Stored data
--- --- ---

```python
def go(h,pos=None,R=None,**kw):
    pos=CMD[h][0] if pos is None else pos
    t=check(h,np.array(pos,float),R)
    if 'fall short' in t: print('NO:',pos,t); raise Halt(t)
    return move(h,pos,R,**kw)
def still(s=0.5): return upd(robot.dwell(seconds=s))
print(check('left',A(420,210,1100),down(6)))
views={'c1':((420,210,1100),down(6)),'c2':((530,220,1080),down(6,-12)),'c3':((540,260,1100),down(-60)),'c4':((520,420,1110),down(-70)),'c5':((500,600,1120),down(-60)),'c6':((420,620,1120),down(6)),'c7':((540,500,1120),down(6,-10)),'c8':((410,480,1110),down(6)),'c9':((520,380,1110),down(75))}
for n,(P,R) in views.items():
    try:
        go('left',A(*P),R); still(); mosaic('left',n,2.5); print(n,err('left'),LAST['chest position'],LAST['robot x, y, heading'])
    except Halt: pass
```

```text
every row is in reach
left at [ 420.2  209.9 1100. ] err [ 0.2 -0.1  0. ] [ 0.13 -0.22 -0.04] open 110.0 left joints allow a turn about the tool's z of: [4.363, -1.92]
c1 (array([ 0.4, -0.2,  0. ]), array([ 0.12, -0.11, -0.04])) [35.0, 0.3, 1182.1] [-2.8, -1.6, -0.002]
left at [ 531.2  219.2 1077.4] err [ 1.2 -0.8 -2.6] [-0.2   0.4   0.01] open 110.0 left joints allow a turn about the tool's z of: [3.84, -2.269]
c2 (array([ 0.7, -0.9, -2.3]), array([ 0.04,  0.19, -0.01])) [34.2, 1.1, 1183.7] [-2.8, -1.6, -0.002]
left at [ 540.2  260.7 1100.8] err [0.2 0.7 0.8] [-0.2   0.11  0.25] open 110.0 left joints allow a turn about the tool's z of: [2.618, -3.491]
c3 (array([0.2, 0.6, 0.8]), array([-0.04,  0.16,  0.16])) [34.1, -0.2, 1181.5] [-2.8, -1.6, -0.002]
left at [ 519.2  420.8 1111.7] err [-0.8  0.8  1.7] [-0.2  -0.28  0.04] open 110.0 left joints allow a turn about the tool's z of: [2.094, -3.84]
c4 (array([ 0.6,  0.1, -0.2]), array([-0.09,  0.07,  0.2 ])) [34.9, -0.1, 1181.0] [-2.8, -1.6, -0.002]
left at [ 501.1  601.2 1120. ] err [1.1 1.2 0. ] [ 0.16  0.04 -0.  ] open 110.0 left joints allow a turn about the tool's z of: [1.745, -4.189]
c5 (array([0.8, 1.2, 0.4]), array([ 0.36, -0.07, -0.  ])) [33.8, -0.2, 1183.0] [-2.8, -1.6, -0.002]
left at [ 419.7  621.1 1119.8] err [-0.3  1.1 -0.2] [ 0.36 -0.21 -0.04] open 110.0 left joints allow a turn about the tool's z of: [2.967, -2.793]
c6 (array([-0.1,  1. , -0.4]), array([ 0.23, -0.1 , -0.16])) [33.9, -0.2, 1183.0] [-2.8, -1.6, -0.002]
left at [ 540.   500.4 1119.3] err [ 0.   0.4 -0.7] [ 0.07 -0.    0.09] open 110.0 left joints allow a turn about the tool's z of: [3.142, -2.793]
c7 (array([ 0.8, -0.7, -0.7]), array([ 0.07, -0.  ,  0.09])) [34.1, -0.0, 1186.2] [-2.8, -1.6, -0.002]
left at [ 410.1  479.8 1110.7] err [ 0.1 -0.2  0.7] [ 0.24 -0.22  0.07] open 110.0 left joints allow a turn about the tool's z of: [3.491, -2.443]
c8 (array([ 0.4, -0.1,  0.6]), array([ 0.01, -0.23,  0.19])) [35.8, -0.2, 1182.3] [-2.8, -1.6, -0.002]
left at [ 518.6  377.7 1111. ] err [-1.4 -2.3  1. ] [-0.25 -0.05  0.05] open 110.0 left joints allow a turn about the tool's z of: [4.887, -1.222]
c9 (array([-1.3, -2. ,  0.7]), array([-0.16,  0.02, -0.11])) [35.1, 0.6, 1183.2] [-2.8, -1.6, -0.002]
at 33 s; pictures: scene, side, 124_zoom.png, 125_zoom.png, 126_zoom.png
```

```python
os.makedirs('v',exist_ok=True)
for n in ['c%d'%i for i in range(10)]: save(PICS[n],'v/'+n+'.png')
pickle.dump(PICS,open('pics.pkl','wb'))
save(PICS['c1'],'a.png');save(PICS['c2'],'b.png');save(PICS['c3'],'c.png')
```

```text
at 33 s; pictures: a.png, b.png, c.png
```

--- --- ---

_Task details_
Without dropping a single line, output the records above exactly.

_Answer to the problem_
```python
def go(h,pos=None,R=None,**kw):
    pos=CMD[h][0] if pos is None else pos
    t=check(h,np.array(pos,float),R)
    if 'fall short' in t: print('NO:',pos,t); raise Halt(t)
    return move(h,pos,R,**kw)
def still(s=0.5): return upd(robot.dwell(seconds=s))
print(check('left',A(420,210,1100),down(6)))
views={'c1':((420,210,1100),down(6)),'c2':((530,220,1080),down(6,-12)),'c3':((540,260,1100),down(-60)),'c4':((520,420,1110),down(-70)),'c5':((500,600,1120),down(-60)),'c6':((420,620,1120),down(6)),'c7':((540,500,1120),down(6,-10)),'c8':((410,480,1110),down(6)),'c9':((520,380,1110),down(75))}
for n,(P,R) in views.items():
    try:
        go('left',A(*P),R); still(); mosaic('left',n,2.5); print(n,err('left'),LAST['chest position'],LAST['robot x, y, heading'])
    except Halt: pass
```

```text
every row is in reach
left at [ 420.2  209.9 1100. ] err [ 0.2 -0.1  0. ] [ 0.13 -0.22 -0.04] open 110.0 left joints allow a turn about the tool's z of: [4.363, -1.92]
c1 (array([ 0.4, -0.2,  0. ]), array([ 0.12, -0.11, -0.04])) [35.0, 0.3, 1182.1] [-2.8, -1.6, -0.002]
left at [ 531.2  219.2 1077.4] err [ 1.2 -0.8 -2.6] [-0.2   0.4   0.01] open 110.0 left joints allow a turn about the tool's z of: [3.84, -2.269]
c2 (array([ 0.7, -0.9, -2.3]), array([ 0.04,  0.19, -0.01])) [34.2, 1.1, 1183.7] [-2.8, -1.6, -0.002]
left at [ 540.2  260.7 1100.8] err [0.2 0.7 0.8] [-0.2   0.11  0.25] open 110.0 left joints allow a turn about the tool's z of: [2.618, -3.491]
c3 (array([0.2, 0.6, 0.8]), array([-0.04,  0.16,  0.16])) [34.1, -0.2, 1181.5] [-2.8, -1.6, -0.002]
left at [ 519.2  420.8 1111.7] err [-0.8  0.8  1.7] [-0.2  -0.28  0.04] open 110.0 left joints allow a turn about the tool's z of: [2.094, -3.84]
c4 (array([ 0.6,  0.1, -0.2]), array([-0.09,  0.07,  0.2 ])) [34.9, -0.1, 1181.0] [-2.8, -1.6, -0.002]
left at [ 501.1  601.2 1120. ] err [1.1 1.2 0. ] [ 0.16  0.04 -0.  ] open 110.0 left joints allow a turn about the tool's z of: [1.745, -4.189]
c5 (array([0.8, 1.2, 0.4]), array([ 0.36, -0.07, -0.  ])) [33.8, -0.2, 1183.0] [-2.8, -1.6, -0.002]
left at [ 419.7  621.1 1119.8] err [-0.3  1.1 -0.2] [ 0.36 -0.21 -0.04] open 110.0 left joints allow a turn about the tool's z of: [2.967, -2.793]
c6 (array([-0.1,  1. , -0.4]), array([ 0.23, -0.1 , -0.16])) [33.9, -0.2, 1183.0] [-2.8, -1.6, -0.002]
left at [ 540.   500.4 1119.3] err [ 0.   0.4 -0.7] [ 0.07 -0.    0.09] open 110.0 left joints allow a turn about the tool's z of: [3.142, -2.793]
c7 (array([ 0.8, -0.7, -0.7]), array([ 0.07, -0.  ,  0.09])) [34.1, -0.0, 1186.2] [-2.8, -1.6, -0.002]
left at [ 410.1  479.8 1110.7] err [ 0.1 -0.2  0.7] [ 0.24 -0.22  0.07] open 110.0 left joints allow a turn about the tool's z of: [3.491, -2.443]
c8 (array([ 0.4, -0.1,  0.6]), array([ 0.01, -0.23,  0.19])) [35.8, -0.2, 1182.3] [-2.8, -1.6, -0.002]
left at [ 518.6  377.7 1111. ] err [-1.4 -2.3  1. ] [-0.25 -0.05  0.05] open 110.0 left joints allow a turn about the tool's z of: [4.887, -1.222]
c9 (array([-1.3, -2. ,  0.7]), array([-0.16,  0.02, -0.11])) [35.1, 0.6, 1183.2] [-2.8, -1.6, -0.002]
at 33 s; pictures: scene, side, 124_zoom.png, 125_zoom.png, 126_zoom.png
```

```python
os.makedirs('v',exist_ok=True)
for n in ['c%d'%i for i in range(10)]: save(PICS[n],'v/'+n+'.png')
pickle.dump(PICS,open('pics.pkl','wb'))
save(PICS['c1'],'a.png');save(PICS['c2'],'b.png');save(PICS['c3'],'c.png')
```

```text
at 33 s; pictures: a.png, b.png, c.png
```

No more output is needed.